Irish central bank chief says he doubted bailout success in 2010

DUBLIN (Reuters) - Central bank chief Patrick Honohan saw only a slim chance of rescuing Ireland's economy when he helped negotiate an international bailout in 2010, he said on Monday.

Ireland became the second euro zone country after Greece to take an EU/IMF bailout when it was locked out of lending markets in late 2010. But it was the first to complete its programme, just over a year ago, and can now borrow from debt markets at record low rates.

Honohan said at the time the programme was designed, International Monetary Fund staff and Irish negotiators -- including him -- saw a high risk of failure.

"The risk was high that, at the end of the three years of the programme, the indebtedness of the government would be too high for the government to have access to the market at any reasonable terms, and would give rise to the need for a second programme and a prolonged period of uncertainty," Honohan said in the text of a speech.

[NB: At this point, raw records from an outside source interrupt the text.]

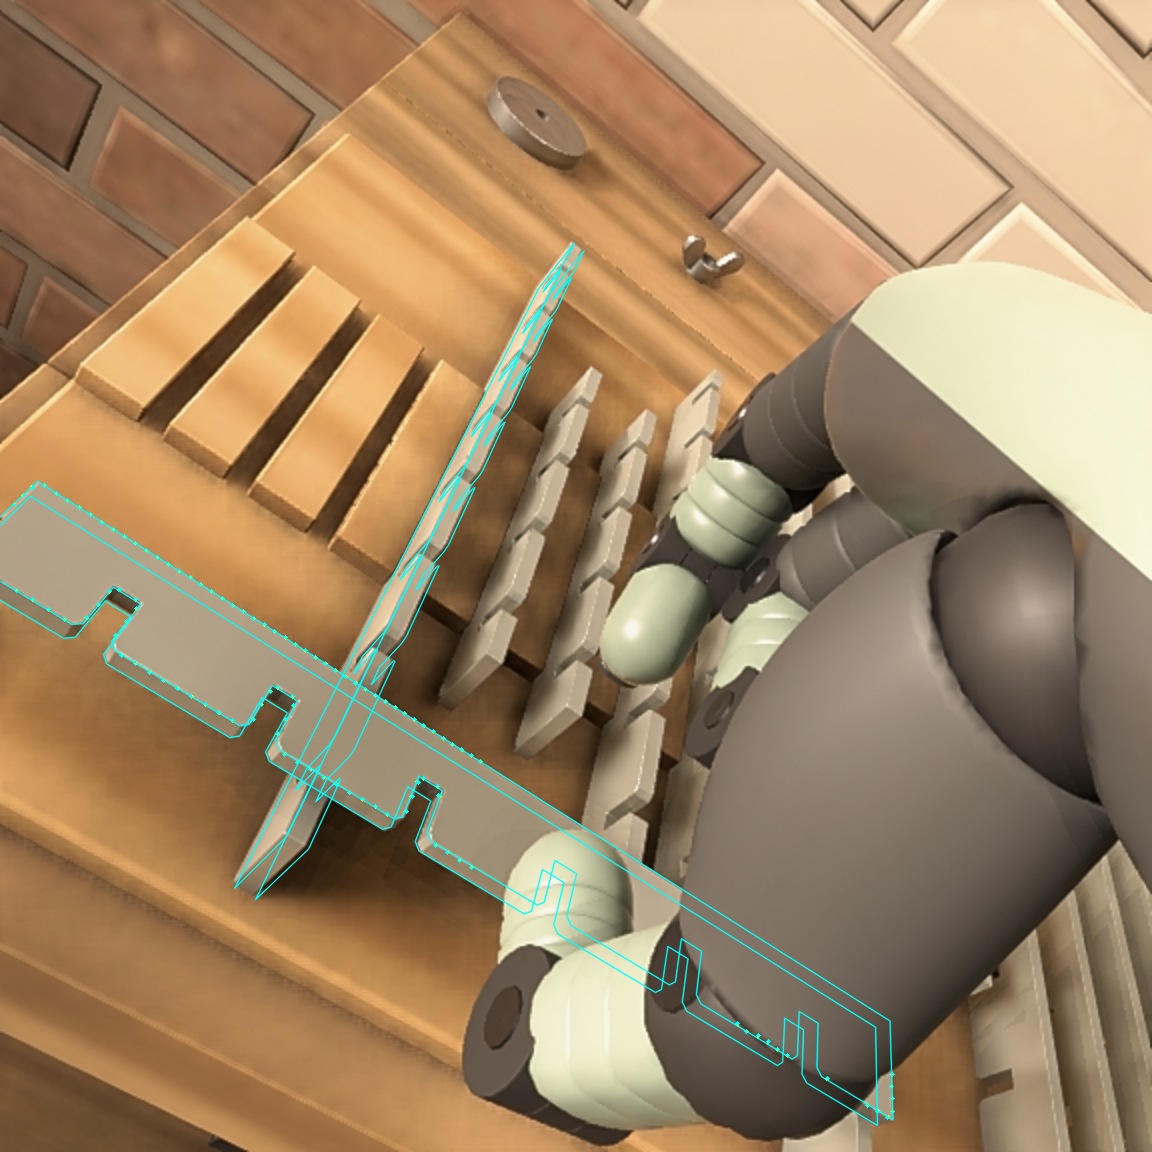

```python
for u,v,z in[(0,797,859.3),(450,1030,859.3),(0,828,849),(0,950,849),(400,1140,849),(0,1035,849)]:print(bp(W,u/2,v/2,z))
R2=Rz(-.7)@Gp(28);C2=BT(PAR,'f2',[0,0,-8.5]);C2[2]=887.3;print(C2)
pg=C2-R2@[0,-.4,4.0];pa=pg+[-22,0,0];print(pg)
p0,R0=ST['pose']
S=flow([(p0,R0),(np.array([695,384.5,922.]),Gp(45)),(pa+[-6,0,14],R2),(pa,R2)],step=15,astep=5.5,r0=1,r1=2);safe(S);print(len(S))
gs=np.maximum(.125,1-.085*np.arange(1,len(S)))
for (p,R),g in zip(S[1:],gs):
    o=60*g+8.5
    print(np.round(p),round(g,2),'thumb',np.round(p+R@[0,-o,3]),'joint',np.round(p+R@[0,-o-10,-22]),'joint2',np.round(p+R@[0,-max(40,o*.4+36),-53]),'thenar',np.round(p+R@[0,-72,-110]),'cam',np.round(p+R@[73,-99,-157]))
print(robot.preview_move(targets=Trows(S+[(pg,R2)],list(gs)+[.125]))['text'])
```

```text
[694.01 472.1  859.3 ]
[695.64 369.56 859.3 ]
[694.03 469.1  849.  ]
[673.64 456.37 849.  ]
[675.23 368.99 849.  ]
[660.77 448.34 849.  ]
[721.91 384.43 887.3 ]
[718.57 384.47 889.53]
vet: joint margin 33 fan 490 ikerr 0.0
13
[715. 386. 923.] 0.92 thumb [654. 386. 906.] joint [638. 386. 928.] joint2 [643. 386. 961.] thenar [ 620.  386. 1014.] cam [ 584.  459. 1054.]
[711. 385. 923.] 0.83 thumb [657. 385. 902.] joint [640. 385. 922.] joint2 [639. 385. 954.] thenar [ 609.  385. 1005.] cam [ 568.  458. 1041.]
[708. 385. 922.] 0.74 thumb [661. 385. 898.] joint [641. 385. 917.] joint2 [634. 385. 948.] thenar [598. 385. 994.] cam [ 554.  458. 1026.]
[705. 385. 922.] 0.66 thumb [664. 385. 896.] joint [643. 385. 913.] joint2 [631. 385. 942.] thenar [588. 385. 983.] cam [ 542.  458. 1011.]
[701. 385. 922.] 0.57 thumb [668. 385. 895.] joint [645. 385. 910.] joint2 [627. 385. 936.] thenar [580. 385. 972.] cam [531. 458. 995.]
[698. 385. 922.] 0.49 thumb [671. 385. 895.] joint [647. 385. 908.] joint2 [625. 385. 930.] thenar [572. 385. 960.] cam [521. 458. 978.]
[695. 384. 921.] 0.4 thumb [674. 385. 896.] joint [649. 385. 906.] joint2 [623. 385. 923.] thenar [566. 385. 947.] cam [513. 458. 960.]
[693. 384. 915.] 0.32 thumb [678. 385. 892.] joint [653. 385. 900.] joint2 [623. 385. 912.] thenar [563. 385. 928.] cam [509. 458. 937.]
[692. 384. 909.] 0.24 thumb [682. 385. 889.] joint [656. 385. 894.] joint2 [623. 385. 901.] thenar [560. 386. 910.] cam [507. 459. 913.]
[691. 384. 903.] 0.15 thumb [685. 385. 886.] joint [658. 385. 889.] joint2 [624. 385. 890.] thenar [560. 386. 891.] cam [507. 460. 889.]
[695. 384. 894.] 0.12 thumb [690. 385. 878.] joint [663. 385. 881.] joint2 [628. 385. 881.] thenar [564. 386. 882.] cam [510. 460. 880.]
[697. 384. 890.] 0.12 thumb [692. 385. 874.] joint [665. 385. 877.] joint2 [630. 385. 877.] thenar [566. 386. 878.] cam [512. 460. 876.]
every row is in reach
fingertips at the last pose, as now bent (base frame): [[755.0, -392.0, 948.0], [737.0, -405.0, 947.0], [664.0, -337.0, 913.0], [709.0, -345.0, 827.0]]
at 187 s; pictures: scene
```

"Partly due to some good fortune as well as to the sustained adherence to an effective fiscal adjustment programme, Ireland has done much better than it might have -- and much better than I and others expected -- in turning around a situation, the gravity of which became increasingly evident during 2009 and 2010."

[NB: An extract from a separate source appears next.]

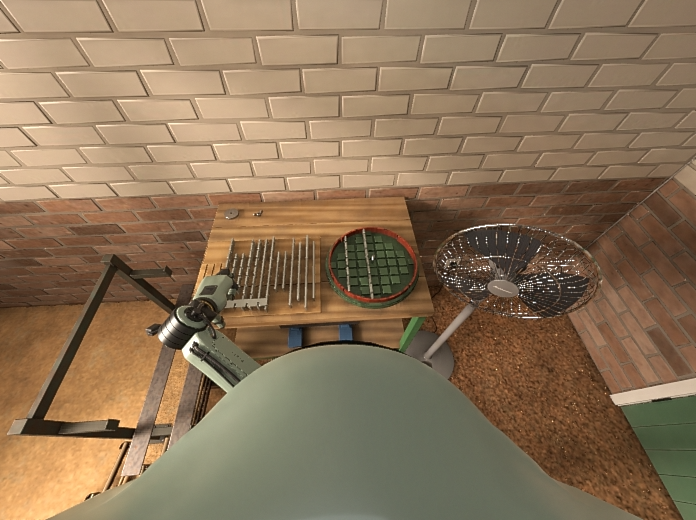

Addressing a conference on lessons from the bailout, Honohan criticised Ireland's "troika" of lenders for opposing proposals to impose losses on senior debt-holders.

He said the opposition to "bailing-in" such bondholders, particularly those holding debt from Irish banks that eventually had to be wound down, was a "significant flaw in the programme design".

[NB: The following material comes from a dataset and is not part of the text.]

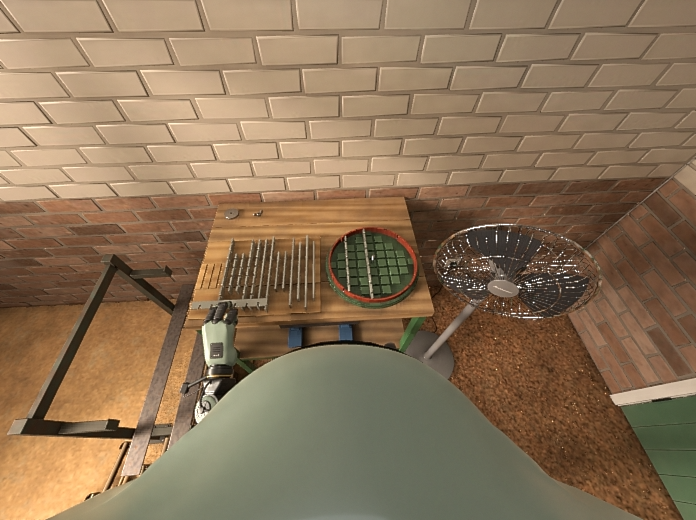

"True, there would probably have been some adverse reputational effect for Ireland from a bail-in, but very limited if it had been part of the programme design as was envisaged by some Troika officials," he said, referring to the group of official lenders.

After a deep recession, Ireland's economy is estimated to have grown by almost 5 percent last year, faster than any other in the European Union. Its budget deficit is set to fall below 3 percent of gross domestic product (GDP) this year having swelled to a third of the size of the economy after the 2010 bank rescue.